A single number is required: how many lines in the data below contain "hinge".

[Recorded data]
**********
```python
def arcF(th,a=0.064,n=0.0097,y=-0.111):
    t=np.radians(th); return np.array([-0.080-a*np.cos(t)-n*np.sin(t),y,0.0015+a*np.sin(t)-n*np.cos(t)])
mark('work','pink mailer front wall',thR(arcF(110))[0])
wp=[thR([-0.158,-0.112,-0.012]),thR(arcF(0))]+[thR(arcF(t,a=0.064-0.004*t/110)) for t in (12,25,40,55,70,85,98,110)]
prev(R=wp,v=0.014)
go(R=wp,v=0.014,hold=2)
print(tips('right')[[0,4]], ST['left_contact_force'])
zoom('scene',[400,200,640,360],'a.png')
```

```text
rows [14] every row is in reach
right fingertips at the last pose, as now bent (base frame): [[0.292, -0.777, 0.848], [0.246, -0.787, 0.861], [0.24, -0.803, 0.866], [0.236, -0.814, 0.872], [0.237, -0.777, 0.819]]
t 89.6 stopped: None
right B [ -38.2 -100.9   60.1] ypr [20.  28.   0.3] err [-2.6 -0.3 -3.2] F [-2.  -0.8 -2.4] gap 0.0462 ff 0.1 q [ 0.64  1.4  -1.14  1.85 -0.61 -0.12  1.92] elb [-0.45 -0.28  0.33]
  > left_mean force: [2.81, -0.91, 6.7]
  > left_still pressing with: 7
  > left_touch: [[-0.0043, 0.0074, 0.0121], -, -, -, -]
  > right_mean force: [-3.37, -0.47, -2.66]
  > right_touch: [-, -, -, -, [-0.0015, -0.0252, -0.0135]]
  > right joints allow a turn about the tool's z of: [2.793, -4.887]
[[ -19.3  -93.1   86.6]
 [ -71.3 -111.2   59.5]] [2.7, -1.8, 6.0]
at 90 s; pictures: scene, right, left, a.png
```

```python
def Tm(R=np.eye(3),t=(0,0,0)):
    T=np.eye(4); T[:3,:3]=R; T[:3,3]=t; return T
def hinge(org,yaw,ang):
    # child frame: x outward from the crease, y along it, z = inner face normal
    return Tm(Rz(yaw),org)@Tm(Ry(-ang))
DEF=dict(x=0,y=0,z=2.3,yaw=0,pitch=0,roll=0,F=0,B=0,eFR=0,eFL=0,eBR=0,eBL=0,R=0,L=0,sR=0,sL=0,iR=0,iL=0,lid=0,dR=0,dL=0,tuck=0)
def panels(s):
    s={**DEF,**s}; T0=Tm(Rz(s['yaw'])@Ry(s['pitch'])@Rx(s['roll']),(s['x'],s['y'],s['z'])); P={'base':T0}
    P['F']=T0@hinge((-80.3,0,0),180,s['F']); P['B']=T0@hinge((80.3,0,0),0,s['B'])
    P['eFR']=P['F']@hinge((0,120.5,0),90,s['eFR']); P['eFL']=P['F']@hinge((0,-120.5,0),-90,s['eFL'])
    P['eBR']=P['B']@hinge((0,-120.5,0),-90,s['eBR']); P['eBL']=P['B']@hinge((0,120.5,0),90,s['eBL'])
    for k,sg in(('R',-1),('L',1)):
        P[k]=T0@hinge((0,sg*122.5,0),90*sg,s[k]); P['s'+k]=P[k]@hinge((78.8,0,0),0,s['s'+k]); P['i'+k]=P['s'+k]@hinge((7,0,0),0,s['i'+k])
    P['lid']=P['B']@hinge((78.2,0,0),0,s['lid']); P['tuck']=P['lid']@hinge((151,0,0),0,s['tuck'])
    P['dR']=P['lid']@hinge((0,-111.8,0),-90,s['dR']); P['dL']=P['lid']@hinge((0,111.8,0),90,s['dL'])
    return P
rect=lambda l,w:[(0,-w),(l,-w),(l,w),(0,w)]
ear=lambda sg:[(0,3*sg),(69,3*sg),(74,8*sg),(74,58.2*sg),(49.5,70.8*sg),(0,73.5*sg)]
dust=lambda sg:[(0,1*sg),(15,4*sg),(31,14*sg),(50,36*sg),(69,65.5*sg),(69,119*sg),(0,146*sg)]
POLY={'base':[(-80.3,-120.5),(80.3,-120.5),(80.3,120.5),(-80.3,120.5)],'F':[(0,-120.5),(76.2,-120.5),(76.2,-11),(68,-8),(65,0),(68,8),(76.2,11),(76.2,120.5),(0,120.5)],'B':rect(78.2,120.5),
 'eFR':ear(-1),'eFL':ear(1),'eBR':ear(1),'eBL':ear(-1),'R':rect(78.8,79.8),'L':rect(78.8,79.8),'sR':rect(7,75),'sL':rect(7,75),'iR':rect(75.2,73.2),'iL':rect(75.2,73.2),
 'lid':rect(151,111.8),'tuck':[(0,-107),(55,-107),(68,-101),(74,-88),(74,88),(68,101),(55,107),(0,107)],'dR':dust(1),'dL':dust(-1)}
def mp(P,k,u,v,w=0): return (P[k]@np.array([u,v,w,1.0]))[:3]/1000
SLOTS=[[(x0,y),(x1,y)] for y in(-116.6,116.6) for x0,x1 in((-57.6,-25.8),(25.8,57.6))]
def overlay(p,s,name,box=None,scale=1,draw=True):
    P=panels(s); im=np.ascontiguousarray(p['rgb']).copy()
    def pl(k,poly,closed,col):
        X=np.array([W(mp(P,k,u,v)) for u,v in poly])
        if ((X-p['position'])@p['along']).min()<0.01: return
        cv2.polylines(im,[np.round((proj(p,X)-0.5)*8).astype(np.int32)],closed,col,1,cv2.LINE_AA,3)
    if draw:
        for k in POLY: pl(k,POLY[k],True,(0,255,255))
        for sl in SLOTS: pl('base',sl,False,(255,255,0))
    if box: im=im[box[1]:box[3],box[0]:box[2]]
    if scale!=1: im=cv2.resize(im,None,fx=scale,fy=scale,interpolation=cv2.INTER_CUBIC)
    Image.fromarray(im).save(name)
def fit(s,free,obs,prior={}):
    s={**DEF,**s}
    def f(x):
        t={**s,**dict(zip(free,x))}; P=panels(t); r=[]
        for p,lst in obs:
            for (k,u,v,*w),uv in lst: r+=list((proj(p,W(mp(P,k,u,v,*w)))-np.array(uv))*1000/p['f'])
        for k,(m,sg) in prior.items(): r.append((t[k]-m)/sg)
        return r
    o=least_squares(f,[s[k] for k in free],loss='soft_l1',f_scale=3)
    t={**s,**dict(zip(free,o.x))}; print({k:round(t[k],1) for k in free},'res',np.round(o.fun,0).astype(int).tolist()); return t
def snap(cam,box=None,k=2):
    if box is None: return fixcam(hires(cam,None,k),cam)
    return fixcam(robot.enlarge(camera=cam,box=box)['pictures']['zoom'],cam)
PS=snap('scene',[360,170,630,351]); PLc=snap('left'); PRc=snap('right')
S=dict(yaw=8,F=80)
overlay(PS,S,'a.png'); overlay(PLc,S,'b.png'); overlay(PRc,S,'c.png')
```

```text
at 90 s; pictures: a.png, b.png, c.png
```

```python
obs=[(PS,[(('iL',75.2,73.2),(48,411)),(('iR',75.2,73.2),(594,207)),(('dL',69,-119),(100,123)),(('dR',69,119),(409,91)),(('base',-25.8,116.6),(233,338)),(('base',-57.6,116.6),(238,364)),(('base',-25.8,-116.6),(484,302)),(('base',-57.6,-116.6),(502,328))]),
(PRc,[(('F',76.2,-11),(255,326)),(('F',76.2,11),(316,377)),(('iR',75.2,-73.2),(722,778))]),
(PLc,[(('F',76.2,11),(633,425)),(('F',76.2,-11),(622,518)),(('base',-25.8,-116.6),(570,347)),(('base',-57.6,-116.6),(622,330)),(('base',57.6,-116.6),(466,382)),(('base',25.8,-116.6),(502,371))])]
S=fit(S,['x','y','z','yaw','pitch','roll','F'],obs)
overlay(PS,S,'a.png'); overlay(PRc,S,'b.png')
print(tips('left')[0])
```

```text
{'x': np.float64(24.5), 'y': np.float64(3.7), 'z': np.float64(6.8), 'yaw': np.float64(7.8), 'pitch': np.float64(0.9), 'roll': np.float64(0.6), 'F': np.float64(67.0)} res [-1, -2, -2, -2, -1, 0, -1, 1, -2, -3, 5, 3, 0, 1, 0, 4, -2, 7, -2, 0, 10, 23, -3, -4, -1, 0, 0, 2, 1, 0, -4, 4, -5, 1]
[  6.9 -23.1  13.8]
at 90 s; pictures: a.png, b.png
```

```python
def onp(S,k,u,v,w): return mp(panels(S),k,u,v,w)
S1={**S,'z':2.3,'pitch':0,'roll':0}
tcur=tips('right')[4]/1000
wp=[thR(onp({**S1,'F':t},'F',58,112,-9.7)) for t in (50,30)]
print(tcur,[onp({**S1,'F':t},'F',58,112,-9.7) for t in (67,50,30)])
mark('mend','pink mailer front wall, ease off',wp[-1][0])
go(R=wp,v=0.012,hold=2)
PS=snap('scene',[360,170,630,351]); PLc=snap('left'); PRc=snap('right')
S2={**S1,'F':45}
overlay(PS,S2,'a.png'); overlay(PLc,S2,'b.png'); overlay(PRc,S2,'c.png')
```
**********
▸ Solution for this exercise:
7